And local oversight? The city owns the grounds and the animals. Zoo employees are part of the city employees union. But since 1993 the nonprofit San Francisco Zoological Society has owned the institution and operated it under a contract with the city. There were problems at the Zoo when the city ran it, but, as Sup. Tom Ammiano told me, "Nobody died."

The contract retains a role for the city through a Joint Zoo Committee of society board members and Recreation and Park Department commissioners. I have gone though the minutes of that committee going back several years, and I have to say the committee provides as much oversight as the stuffed animals in the Zoo’s gift ship. As Ammiano put it, "It’s all lip service."

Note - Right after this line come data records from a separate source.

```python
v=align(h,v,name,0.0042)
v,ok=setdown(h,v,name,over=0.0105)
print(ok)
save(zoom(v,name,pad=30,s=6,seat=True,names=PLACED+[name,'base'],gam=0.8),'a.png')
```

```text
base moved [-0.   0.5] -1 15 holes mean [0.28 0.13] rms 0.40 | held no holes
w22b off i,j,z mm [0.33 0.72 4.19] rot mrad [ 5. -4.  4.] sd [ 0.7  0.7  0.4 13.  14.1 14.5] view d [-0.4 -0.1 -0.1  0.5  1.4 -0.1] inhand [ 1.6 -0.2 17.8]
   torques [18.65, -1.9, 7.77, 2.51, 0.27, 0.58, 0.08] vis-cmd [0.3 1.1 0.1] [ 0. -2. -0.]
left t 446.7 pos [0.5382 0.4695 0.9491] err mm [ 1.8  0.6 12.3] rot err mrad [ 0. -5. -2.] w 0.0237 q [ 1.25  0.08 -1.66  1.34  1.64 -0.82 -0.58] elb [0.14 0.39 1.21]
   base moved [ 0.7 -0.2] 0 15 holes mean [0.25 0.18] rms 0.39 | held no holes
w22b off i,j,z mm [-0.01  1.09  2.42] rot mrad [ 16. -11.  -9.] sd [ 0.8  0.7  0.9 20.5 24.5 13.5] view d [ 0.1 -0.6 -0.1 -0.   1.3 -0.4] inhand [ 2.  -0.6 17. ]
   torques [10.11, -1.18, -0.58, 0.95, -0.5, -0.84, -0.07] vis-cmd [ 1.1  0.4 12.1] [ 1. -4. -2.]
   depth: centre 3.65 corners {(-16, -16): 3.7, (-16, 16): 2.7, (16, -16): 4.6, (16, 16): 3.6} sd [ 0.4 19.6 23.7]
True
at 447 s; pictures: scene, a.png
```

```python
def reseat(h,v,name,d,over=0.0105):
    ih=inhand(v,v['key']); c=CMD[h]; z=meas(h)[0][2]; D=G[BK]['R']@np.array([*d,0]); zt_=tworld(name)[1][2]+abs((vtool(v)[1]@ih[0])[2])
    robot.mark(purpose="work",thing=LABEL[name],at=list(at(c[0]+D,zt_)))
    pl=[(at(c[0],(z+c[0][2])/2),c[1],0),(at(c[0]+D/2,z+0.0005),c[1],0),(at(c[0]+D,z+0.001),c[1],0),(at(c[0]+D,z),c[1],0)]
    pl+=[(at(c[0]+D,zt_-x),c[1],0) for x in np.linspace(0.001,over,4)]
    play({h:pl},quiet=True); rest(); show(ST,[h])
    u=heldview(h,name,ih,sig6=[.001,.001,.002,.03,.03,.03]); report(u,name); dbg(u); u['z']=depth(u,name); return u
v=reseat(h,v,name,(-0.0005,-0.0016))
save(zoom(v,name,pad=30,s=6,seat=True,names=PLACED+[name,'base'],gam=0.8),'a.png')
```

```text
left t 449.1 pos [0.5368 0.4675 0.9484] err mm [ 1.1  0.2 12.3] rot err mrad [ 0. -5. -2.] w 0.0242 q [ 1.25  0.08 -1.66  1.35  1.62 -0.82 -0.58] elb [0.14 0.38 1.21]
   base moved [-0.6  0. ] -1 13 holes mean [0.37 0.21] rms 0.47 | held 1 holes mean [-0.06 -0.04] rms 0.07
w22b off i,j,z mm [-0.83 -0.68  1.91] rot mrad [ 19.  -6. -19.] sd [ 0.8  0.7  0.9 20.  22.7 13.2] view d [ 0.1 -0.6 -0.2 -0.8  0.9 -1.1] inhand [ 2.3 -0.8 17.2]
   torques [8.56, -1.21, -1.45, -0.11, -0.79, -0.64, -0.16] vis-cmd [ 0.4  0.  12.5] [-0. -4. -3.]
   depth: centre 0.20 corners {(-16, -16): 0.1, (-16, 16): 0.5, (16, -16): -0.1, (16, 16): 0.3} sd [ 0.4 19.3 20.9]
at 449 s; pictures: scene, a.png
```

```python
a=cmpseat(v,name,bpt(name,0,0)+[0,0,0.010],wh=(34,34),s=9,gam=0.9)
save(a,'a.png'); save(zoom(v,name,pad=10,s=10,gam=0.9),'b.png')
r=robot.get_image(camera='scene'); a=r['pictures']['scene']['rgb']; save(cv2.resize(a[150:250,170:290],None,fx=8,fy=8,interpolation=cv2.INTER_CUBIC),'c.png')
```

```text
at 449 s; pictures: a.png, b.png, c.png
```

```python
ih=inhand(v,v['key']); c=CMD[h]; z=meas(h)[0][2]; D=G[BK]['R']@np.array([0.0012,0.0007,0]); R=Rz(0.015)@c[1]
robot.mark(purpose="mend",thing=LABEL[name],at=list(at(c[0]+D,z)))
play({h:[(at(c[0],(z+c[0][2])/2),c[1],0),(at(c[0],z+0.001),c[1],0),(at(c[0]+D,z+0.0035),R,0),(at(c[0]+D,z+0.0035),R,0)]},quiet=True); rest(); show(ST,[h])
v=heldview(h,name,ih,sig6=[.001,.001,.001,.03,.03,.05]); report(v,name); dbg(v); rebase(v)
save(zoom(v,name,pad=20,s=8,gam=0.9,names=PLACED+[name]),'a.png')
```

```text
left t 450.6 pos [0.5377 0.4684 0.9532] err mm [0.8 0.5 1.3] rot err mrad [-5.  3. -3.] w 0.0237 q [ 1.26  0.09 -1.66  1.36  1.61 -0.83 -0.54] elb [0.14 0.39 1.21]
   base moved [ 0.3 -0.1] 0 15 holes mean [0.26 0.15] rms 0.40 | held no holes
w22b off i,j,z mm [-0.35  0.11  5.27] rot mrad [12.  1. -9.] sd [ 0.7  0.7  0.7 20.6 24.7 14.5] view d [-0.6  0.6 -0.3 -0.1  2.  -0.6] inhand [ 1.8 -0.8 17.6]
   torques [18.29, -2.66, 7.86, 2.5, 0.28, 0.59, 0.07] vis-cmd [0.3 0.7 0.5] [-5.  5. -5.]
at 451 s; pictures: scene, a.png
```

The employee relations problems, the animal injuries and deaths (see Opinion, page 7), and other management issues at the Zoo are nothing new. Savannah Blackwell reported on these same sets of issues for the Guardian twice — see "The Zoo Blues" (5/19/99) and "The Zoo’s Losers" (5/7/03) — and there is no indication anything has been done.

The city’s contract with the Zoological Society and the Joint Zoo Committee should mean Zoo documents are public under the city’s sunshine laws. But the Zoo has not been forthcoming with key documents requested by the media. Sup. Sean Elsbernd has called for hearings, and Ammiano said there will be multiple hearings. "I think the key issues are accountability and transparency," he said.

The Zoo’s high-priced director has demonstrated that his knowledge of the animals under his care, the condition of his facilities, and the concerns of his staff are embarrassingly limited. In press conferences he looked befuddled, evaded questions, broke every rule of crisis communication, and speculated about the victims without clear information.

The Zoo hired Sam Singer, supposedly a crisis communication specialist, but I have attended multiple trainings in crisis communication, and I have to say he seems more like a fixer to me. And despite this, Mayor Gavin Newsom and the society’s board publicly support Mollinedo.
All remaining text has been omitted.